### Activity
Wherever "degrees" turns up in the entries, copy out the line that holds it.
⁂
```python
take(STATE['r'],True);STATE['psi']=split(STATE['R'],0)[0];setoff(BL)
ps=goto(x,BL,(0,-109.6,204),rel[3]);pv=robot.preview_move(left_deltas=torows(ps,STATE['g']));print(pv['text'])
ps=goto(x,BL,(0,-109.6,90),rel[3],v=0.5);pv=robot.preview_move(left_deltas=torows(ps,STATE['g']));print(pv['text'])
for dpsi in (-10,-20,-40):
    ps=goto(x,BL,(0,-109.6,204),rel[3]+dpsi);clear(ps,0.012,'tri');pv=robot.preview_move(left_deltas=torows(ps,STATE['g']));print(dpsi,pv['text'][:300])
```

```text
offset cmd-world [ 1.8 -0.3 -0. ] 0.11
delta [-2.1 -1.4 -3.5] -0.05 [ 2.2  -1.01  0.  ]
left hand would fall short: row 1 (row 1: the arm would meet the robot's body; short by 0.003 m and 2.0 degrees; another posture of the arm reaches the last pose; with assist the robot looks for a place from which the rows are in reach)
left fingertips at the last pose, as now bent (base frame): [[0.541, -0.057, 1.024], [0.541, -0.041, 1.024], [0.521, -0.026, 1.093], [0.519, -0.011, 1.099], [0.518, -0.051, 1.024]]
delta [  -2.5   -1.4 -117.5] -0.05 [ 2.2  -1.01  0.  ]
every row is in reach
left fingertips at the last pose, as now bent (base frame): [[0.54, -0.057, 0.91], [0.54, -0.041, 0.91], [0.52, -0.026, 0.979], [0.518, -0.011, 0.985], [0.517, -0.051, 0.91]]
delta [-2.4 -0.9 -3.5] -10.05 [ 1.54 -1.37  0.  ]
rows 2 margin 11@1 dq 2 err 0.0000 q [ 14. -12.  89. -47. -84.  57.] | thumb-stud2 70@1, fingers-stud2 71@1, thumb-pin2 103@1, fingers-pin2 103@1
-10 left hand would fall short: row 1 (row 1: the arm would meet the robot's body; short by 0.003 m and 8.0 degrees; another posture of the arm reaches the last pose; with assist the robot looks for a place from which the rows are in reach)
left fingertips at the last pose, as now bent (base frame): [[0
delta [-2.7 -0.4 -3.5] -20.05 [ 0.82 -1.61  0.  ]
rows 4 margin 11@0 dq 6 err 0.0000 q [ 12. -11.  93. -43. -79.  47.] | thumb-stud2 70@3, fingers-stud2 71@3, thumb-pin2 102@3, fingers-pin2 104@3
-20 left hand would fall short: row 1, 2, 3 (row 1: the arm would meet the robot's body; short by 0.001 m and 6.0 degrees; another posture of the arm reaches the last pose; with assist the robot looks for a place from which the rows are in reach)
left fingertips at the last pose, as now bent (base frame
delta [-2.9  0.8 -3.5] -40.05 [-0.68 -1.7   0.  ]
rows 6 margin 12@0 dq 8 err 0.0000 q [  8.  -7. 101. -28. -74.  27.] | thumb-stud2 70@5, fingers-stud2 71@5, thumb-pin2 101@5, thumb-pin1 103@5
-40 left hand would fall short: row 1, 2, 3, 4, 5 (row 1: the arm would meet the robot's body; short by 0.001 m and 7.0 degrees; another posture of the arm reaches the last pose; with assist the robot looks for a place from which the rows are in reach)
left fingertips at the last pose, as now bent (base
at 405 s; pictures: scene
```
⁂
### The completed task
left hand would fall short: row 1 (row 1: the arm would meet the robot's body; short by 0.003 m and 2.0 degrees; another posture of the arm reaches the last pose; with assist the robot looks for a place from which the rows are in reach)
-10 left hand would fall short: row 1 (row 1: the arm would meet the robot's body; short by 0.003 m and 8.0 degrees; another posture of the arm reaches the last pose; with assist the robot looks for a place from which the rows are in reach)
-20 left hand would fall short: row 1, 2, 3 (row 1: the arm would meet the robot's body; short by 0.001 m and 6.0 degrees; another posture of the arm reaches the last pose; with assist the robot looks for a place from which the rows are in reach)
-40 left hand would fall short: row 1, 2, 3, 4, 5 (row 1: the arm would meet the robot's body; short by 0.001 m and 7.0 degrees; another posture of the arm reaches the last pose; with assist the robot looks for a place from which the rows are in reach)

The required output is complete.